“I Don’t Know Another Female Track-And-Field Athlete Who Hasn’t Had an Abortion”


By Teresa Neumann I Don't Know Another - Sanya Richards-Ross

“I made a decision that broke me, and one from which I would not immediately heal. Abortion would now forever be a part of my life. A scarlet letter I never thought I’d wear … As a Christian and a woman who never saw herself have an abortion, it was really tough for me to experience. I get emotional talking about it right now. [But] He does forgive us and it’s important we forgive ourselves.” -Sanya Richards-Ross

(Austin, TX)—Jamaican-American Sanya Richards-Ross, 32, a 2012 double-gold medalist, is shaking up the politically-correct news world with her recent confession that she had an abortion in 2008, the day before leaving for the Olympic summer games in Beijing. (Photo: Sanya Richards-Ross/via Fox News)

Even more upsetting for pro-abortionists, Richards-Ross—who is currently expecting her first child—has also gone public about regretting her decision, finding healing and forgiveness in Christ, and is now adamant about seeing the abortion-culture changed.

“I literally don’t know another female track-and-field athlete who hasn’t had an abortion and that’s sad,” she said in a recent interview for Sports Illustrated Now to promote her new book, Chasing Grace: What the Quarter Mile Has Taught Me About God and Life. “So, for me, I’m hoping that this will open up some discussions—to helping especially a lot of young women who were in my situation not experience what I did.”

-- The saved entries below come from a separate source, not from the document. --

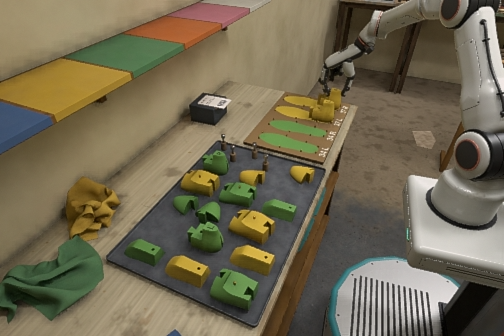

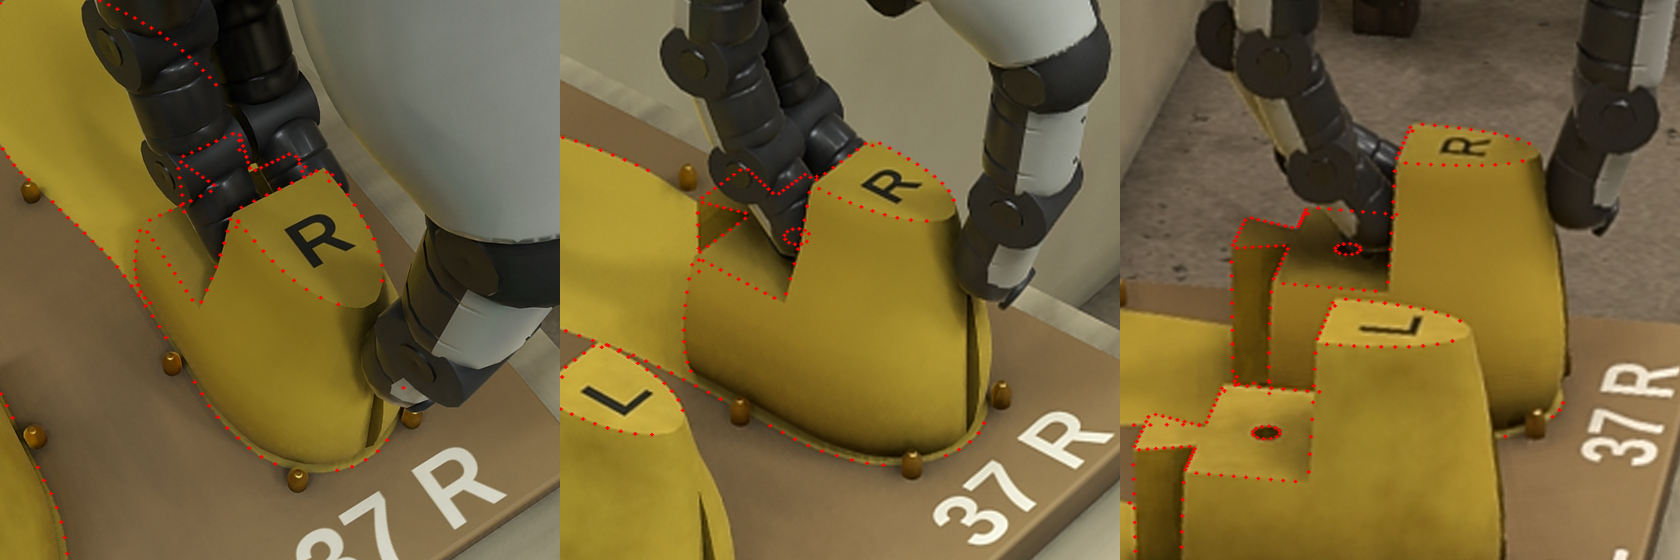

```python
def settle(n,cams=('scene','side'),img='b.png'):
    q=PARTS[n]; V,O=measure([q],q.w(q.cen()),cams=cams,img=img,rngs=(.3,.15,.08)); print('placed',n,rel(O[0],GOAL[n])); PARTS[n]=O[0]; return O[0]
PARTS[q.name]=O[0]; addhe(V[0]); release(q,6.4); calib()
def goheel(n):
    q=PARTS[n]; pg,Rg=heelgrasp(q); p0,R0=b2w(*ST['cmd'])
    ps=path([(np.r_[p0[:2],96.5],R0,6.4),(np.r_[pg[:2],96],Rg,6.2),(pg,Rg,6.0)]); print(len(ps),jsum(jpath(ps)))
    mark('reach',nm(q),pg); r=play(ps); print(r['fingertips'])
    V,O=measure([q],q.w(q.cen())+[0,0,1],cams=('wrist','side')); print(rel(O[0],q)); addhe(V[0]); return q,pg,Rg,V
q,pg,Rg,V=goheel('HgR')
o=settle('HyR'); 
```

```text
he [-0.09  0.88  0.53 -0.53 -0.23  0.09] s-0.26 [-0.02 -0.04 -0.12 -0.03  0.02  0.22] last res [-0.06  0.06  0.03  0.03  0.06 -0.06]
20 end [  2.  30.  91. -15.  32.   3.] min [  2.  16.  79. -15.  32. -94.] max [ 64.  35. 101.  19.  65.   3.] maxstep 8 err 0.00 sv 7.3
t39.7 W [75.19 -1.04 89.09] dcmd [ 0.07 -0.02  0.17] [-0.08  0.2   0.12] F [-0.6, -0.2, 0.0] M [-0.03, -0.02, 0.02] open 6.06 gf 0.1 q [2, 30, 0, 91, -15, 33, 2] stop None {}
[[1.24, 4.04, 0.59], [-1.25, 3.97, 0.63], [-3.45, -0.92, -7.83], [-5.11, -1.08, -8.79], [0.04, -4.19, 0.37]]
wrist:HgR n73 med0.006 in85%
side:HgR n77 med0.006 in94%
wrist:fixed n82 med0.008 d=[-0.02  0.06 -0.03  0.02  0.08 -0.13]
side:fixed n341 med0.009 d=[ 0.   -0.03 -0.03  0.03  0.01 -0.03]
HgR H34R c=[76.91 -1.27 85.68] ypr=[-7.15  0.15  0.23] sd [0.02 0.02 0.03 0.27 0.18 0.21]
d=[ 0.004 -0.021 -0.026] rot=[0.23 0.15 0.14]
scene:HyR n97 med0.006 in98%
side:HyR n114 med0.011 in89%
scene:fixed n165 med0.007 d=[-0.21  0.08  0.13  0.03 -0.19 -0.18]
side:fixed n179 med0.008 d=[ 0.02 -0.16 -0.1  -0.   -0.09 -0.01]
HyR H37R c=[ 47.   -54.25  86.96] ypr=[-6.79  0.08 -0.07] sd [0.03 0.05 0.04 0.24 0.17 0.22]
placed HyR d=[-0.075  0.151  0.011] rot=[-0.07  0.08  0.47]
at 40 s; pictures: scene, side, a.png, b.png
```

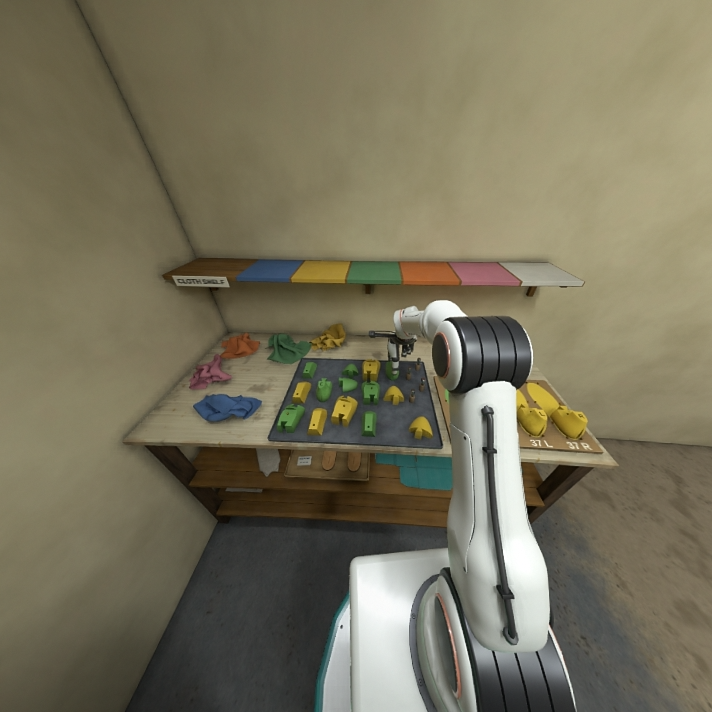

Richards-Ross goes on to explain the challenges female athletes face, such as the fact that birth-control pills can cause weight-gain and “misinformation” they receive from their peers. In hindsight, though, she intimates that athletic challenges like weight-gain and motherhood are far preferable to the deep emotional scarring abortion brings.

For example, when Richards-Ross competed again in the 2008 Olympics she said she wasn’t as successful as she wanted to be.

In a Fox News interview, she explained: “A big part of why I wasn’t successful was because I just felt so unworthy and the shame that I was carrying was very heavy. When I reflect on that time, even though it’s still painful to talk about it, I do appreciate that God was with me in that valley.”

It was in that moment Ross told her interviewer that she realized there was nothing she could do to “separate yourself from the love of God.”

“No matter what poor choices you make,” she concluded, “He does forgive us and it’s important we forgive ourselves.”

Pretty brave words, I’d say, coming from a woman who knows the mainstream press could eat her alive for being so honest. But Richards-Ross says her courage is down to prayer.

“I was very prayerful about sharing my journey,” she also told Fox News. “When life gets a little bit gray, even when you want it to be black-and-white, it’s not always easy. So my hope is to be honest and hope it helps other people.”